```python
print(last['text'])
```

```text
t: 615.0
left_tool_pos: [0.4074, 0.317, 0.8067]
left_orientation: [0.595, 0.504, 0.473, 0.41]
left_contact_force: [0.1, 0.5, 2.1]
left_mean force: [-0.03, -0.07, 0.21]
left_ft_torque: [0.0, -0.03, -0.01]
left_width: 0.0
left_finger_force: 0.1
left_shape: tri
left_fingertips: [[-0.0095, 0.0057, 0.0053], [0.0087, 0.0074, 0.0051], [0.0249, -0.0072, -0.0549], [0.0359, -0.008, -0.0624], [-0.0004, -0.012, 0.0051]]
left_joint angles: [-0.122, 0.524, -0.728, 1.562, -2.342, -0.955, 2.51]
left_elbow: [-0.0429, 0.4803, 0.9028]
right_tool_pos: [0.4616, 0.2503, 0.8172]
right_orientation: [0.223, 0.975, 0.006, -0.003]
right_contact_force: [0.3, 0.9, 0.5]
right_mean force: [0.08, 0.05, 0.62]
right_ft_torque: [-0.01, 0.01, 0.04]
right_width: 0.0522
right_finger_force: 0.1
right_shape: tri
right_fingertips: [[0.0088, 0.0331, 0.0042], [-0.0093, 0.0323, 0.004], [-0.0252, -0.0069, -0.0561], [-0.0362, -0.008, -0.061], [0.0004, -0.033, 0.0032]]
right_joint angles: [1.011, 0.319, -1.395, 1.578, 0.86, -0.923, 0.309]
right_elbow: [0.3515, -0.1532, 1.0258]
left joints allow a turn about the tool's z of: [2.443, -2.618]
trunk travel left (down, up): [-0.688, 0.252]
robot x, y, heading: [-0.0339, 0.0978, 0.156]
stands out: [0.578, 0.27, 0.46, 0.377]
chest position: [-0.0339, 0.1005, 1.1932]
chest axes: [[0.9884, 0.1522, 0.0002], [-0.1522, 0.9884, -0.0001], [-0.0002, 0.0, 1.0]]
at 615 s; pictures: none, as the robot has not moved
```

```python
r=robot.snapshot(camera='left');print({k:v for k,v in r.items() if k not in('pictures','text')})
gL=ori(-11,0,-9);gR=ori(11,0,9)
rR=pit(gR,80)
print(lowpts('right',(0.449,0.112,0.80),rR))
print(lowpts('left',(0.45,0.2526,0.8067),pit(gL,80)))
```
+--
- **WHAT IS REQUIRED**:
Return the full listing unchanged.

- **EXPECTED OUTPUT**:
```python
print(last['text'])
```

```text
t: 615.0
left_tool_pos: [0.4074, 0.317, 0.8067]
left_orientation: [0.595, 0.504, 0.473, 0.41]
left_contact_force: [0.1, 0.5, 2.1]
left_mean force: [-0.03, -0.07, 0.21]
left_ft_torque: [0.0, -0.03, -0.01]
left_width: 0.0
left_finger_force: 0.1
left_shape: tri
left_fingertips: [[-0.0095, 0.0057, 0.0053], [0.0087, 0.0074, 0.0051], [0.0249, -0.0072, -0.0549], [0.0359, -0.008, -0.0624], [-0.0004, -0.012, 0.0051]]
left_joint angles: [-0.122, 0.524, -0.728, 1.562, -2.342, -0.955, 2.51]
left_elbow: [-0.0429, 0.4803, 0.9028]
right_tool_pos: [0.4616, 0.2503, 0.8172]
right_orientation: [0.223, 0.975, 0.006, -0.003]
right_contact_force: [0.3, 0.9, 0.5]
right_mean force: [0.08, 0.05, 0.62]
right_ft_torque: [-0.01, 0.01, 0.04]
right_width: 0.0522
right_finger_force: 0.1
right_shape: tri
right_fingertips: [[0.0088, 0.0331, 0.0042], [-0.0093, 0.0323, 0.004], [-0.0252, -0.0069, -0.0561], [-0.0362, -0.008, -0.061], [0.0004, -0.033, 0.0032]]
right_joint angles: [1.011, 0.319, -1.395, 1.578, 0.86, -0.923, 0.309]
right_elbow: [0.3515, -0.1532, 1.0258]
left joints allow a turn about the tool's z of: [2.443, -2.618]
trunk travel left (down, up): [-0.688, 0.252]
robot x, y, heading: [-0.0339, 0.0978, 0.156]
stands out: [0.578, 0.27, 0.46, 0.377]
chest position: [-0.0339, 0.1005, 1.1932]
chest axes: [[0.9884, 0.1522, 0.0002], [-0.1522, 0.9884, -0.0001], [-0.0002, 0.0, 1.0]]
at 615 s; pictures: none, as the robot has not moved
```

```python
r=robot.snapshot(camera='left');print({k:v for k,v in r.items() if k not in('pictures','text')})
gL=ori(-11,0,-9);gR=ori(11,0,9)
rR=pit(gR,80)
print(lowpts('right',(0.449,0.112,0.80),rR))
print(lowpts('left',(0.45,0.2526,0.8067),pit(gL,80)))
```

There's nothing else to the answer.